Back in 1978 a good friend of mine went to work at IBM as a field tech for this big honkin' printer known as the 3700. One night he took me over to the Norwich, Connecticut facility where he worked and showed off this giant box with which he had become intimately familiar. Back then I didn't know diddly about any kind of printing but I could see that it was one impressive machine that was clearly going to replace the line printers with which I had a nodding acquaintance. My pal has since gone on to other adventures at Big Blue, and the company's high-speed digital print engines have steadily evolved.

The latest iteration of the Infoprint 4100 is a great great grandchild of that 3700 and brings several new features on line, most rooted in requests from IBM's customer councils that are routinely queried as part of the product development process.

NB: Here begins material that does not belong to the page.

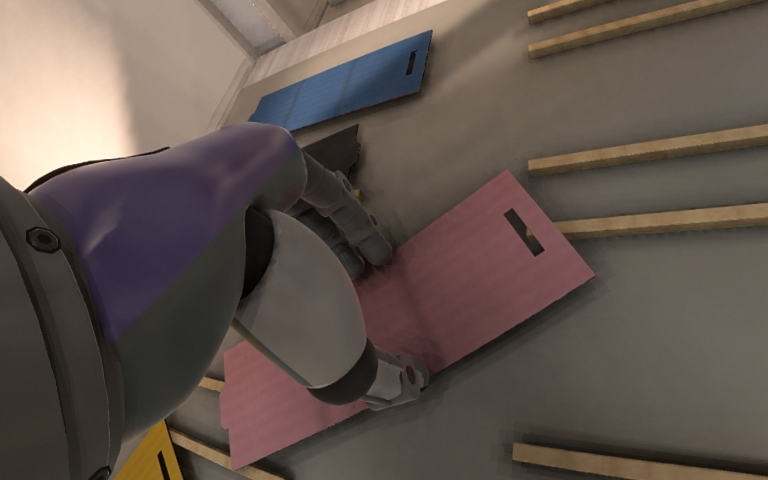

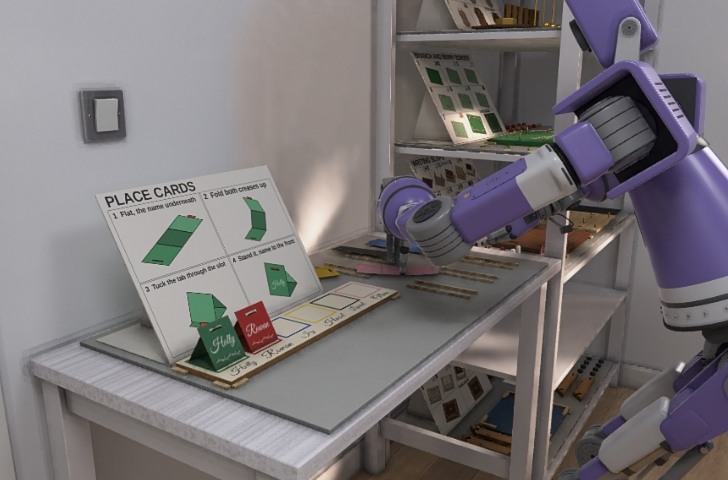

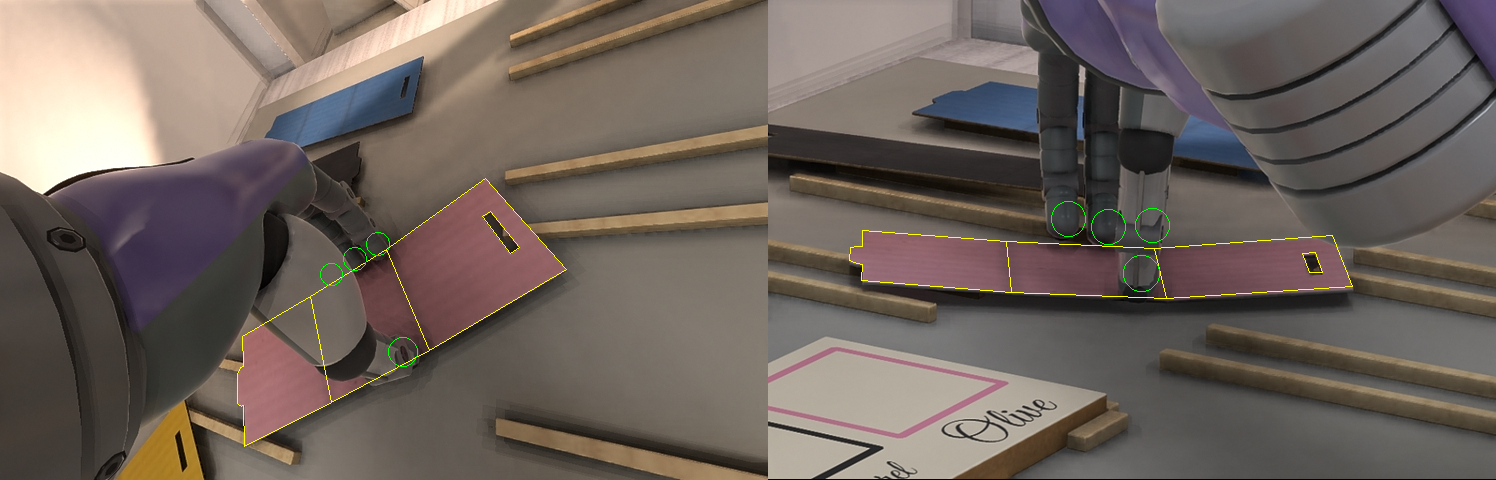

The highlights of the new 4100 and its POWER controller are described in the press release running today at WTT.com, but when I saw the news on Wednesday I called Bob Cooper, Business Line Manager for Production Continuous Forms Solutions at IBM Printing Systems, for some additional detail.

Existing 4100s can be upgraded to the new specs, providing significant investment protection on these costly devices.

Although the release says the POWER controller is available on certain models, that's only temporary, Cooper assured me.

"There is an upgrade path for customers, and the intent is to make the new controller the standard Infoprint controller over the next 18 months."

This is a smart move, and one with broader implications than it first appears. The release later notes that, " . . . the Infoprint POWER Controller helps operations prepare for the future with the AFP Color Emulation feature. This future component is designed to help customers looking to migrate to color printing to start preparations today."

Color Coming

Cooper explained that IBM's AFP Color Consortium has been making significant progress in preparation for announcement (and perhaps even implementation) of an AFP color workflow sometime next year. By making the POWER controller the standard RIP, and having it designed to be capable of handling both monochrome and full color AFP workflows, it opens a new door for IBM customers who have long been limited to black-only applications. Part of this strategy is the use of powerful RISC processors that enable the controller to provide customized, selectable halftones with four screen frequencies and 256 grayscale levels for monochrome simulation of color objects. So, the story goes, assuming for the moment that IBM rolls out a color printer in the near future, users of the new machines and controllers will be better prepared to move to AFP when it becomes available. And making the new controller the standard RIP should help customers migrate to color more quickly. Sounds good. We'll see.

The Speed Need

Print speed is usually rolled out as a differentiator with new machines and the new generation of the 4100 is no exception. Its speed of 1,440 2-up duplex letter-size impressions per-minute puts it ahead of some competitors, as does the 3-up speed for 6 x 9 pages of 2,640 impression per minute. IBM says such speeds drive lower costs. But Cooper indicated the savings is not as much on the click as in somewhat harder to define measures of overall productivity--and by elimination of slower machines.

"For example, a couple of years ago the fast continuous-feed machines were running at about 1,000 impressions per minute. A speed of 1,440 lets you replace four of those with three of the new machines. Or two 700-ipm machines can be replaced by a single new 4100."

This is good logic for those IBM customers with older, slower machines, but there's not quite enough poke, perhaps, for IBM to displace some only slightly slower boxes from Océ that have greater overall functionality with spot color. (And no mention at all of upstaging any DocuTech farms.) A more important feature, thoughj, especially for existing IBM customers, is that the new machines are field upgradeable, so customers can make an initial investment in a slower machine and upgrade later. And furthermore, most existing 4100s can be upgraded to the new specs, providing significant investment protection on these costly devices.

Quality and Productivity

Cooper says print quality is another big advantage on the new boxes. It comes from newly engineered processor boards that enable better modulation of laser intensity, use of a semiconductor blue laser printhead, improved solid-fill calculations, better edge smoothing, and patented "super-cell" technology to enhance halftones. These combine, says Cooper, to give high print quality at high speeds. I'll see these boxes at PRINT 05 and will let you know what I see. And how the quality really looks.

One feature IBM is particularly proud of is Productivity Tracking. "This is a subsystem on the controller that captures every event experienced by the print engine: Operator log on, paper footage, toner loads, interruptions, job IDs and hundreds of other parameters," explains Cooper. "This all goes into a file on the controller. Then it can be extracted and put in a database that can be queried to provide a huge range of comparative analytics of anything the customer or his staff want to measure and evaluate."

Cooper says this capability was in direct response to requests from customers who specified the impressive range of events and functions they wanted to monitor. Other vendors offer similar, but somewhat less comprehensive capes on their machines, but IBM's Productivity Tracking seems to be a step ahead in this regard.

It'll be interesting to take a closer look at these new offerings from IBM, which will be in the Videk and Pitney Bowes booths at PRINT 05. If you'll be here in Chicago, be sure to check them out.